Results from the TLS finescale turbulence measurements in the NBL are presented in Balsley et al. (2003). These include the observation of very large temperature gradients (28 K m⁻¹) over a few centimeters in altitude, large changes of turbulence intensity C²_T over a few meters in altitude, and very low levels of C²_T ≈ 10⁻⁵ K² m^−2/3 extending over 60 m in altitude. The high-resolution TLS measurements are ideally suited for the statistical analysis of the variability of ϵ and C²_T, as well as the spatial statistics of temperature and velocity in very low turbulence regions and regions of very high Reynolds number such as the middle of the convective mixed layer. Another important area of future work is the measurement of fluxes using improved platform angle and position sensors. New light-weight sensors of trace gases will permit accurate measurement of important fluxes for climate change and transport.

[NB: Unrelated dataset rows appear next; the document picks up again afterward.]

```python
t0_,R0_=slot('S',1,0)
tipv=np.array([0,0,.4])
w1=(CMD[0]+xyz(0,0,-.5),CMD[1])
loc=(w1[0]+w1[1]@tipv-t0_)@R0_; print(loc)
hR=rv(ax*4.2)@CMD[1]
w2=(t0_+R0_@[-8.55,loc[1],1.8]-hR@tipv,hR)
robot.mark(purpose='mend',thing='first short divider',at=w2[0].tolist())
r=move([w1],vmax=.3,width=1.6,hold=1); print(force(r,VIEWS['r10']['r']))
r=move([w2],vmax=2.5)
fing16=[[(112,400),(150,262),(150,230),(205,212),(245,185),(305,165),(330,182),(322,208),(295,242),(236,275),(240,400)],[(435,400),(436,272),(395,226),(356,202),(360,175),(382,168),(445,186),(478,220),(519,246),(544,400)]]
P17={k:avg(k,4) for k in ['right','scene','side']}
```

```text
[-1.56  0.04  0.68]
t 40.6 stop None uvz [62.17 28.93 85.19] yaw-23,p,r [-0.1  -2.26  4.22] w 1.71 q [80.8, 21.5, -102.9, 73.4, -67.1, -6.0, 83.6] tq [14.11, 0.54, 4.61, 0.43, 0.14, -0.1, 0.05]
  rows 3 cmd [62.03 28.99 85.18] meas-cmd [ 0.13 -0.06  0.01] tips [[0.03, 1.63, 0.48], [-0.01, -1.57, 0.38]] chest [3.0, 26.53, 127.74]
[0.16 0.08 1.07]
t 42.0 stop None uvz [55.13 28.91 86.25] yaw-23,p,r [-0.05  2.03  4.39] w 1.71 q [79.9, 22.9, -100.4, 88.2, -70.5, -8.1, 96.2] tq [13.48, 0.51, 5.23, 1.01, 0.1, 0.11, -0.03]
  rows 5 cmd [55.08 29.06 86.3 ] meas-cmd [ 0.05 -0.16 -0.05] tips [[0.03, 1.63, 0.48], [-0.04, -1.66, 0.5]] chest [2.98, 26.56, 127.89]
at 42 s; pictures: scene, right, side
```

Recent advances in electronic circuits and flash memory will permit even higher data acquisition rates to fully resolve the dissipation range of turbulence. In addition, multiple hot-wire probes will produce measurements of all the components of the velocity vector. This will provide new information on the anisotropy of turbulence for many atmospheric phenomena at all altitudes from the surface to the free troposphere. The low effective mean velocity U of the TLS (2–25 m s⁻¹) system compared with instrumented aircraft (100–200 m s⁻¹) permits more accurate measurements of the small-scale turbulence (Muschinski et al. 2001). Aircraft measurements are preferable when a large region of the atmosphere must be sampled for statistical accuracy, for example, with flux measurements. The TLS, on the other hand, has the advantage of multiple sensors, which provide instantaneous information in the vertical that is difficult to produce with aircraft measurements.